С л о в а к а к с и г н а л ы не образуют никакой особой системы и в роли пусковых фонем полностью доступны многим животным…
С л о в а и р е ч ь к а к о т р а ж е н и е в н е ш н е г о м и р а в его статике (имена) и динамике действий и взаимодействий с субъектом (глаголы, суждения) действительно образуют систему, доступную и свойственную лишь человеку; но обозначать р е ч ь, достигшую этой ступени значения и развития, как с и г н а л ь н у ю систему, значит подменять ее одним из самых несущественных и рудиментарных ее проявлений».
Сегодня может кое-кому показаться, что пафос этих слов излишен, ведь представление о модели мира, формирующейся у человека и животных, стало общепризнанным («Животные приобретают внутреннюю модель внешнего мира, что позволяет им принимать правильные решения о поведении в разных и в том числе в новых условиях среды», «Сложное поведение собак, лошадей, обезьян опирается на внутреннюю картину мира, что рядом авторов обозначается как рассудочная деятельность», — читаем мы в советско-болгарской двухтомной монографии «Ленинская теория отражения в свете развития науки и практики»).

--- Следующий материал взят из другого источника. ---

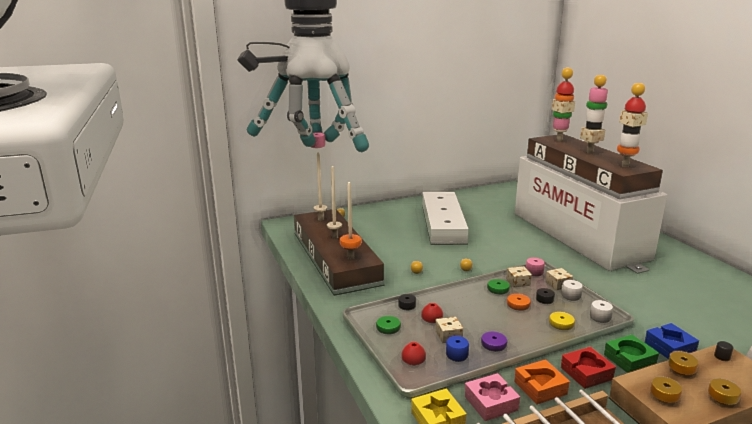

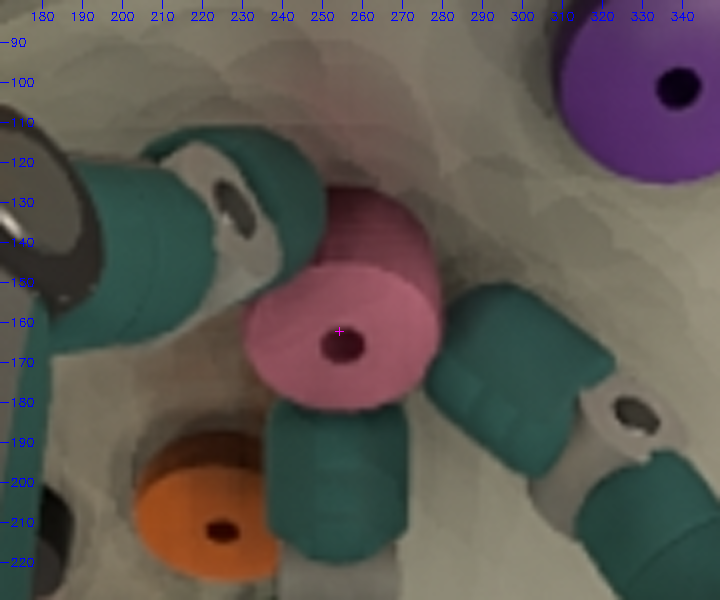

Но то сегодня. А ведь были времена, не так уж удаленные от момента появления статьи в «Вопросах психологии», когда утверждалось, что выдвинуть гипотезу о формировании модели мира в человеческом сознании — значило совершить «антипатриотический поступок, льющий воду на мельницу представителей идеалистического учения в области физиологии». Время разрешило спор. Оно сделало это самым убедительным образом — практикой.
...Природа порой жестоко обходится с родителями. У вполне нормальных людей рождается слепоглухонемой ребенок. В его распоряжении — только обонятельные, термические, тактильные да проприорецептивные сигналы. Этого хватает, чтобы приблизить ко рту палец, который так сладко сосать, ощутить тепло тела матери, а когда ее нет поблизости, почувствовать удар о что-нибудь твердое, потом еще, еще...
Попытки слепоглухонемого ребенка двигаться самостоятельно быстро замирают, их убивает боль. А движение — важнейший способ познания окружающего, без движений нет развития нормальной, человеческой психики. Иван Афанасьевич Соколянский и Александр Иванович Мещеряков, два друга, два психолога, два удивительных человека, осуществили то, что со стороны кажется невозможным: они научились «вручную», целенаправленно, извне формировать у лишенного самых важных органов чувств человека богатую модель окружающего мира, делать его полноправным членом человеческого сообщества!
Первоначальная азбука — самые простые, но при том самые фундаментальные потребности организма: голод и жажда. Многим физиологам когда-то казалось, что у живых существ есть генетически заложенный «поиско-ориентировочный рефлекс». Слепоглухонемые дети показали, что это миф: они хотят есть, но не способны искать пищу. Их этому искусству приходится обучать. Соску отводят от губ ребенка на миллиметр, а когда он это расстояние преодолеет, отводят дальше и дальше. Так формируется моторное поле, модель расстояний, пространственной топологии. Потом на пути губ вдруг оказывается препятствие, его надо преодолеть — отодвинуть или отодвинуться самому.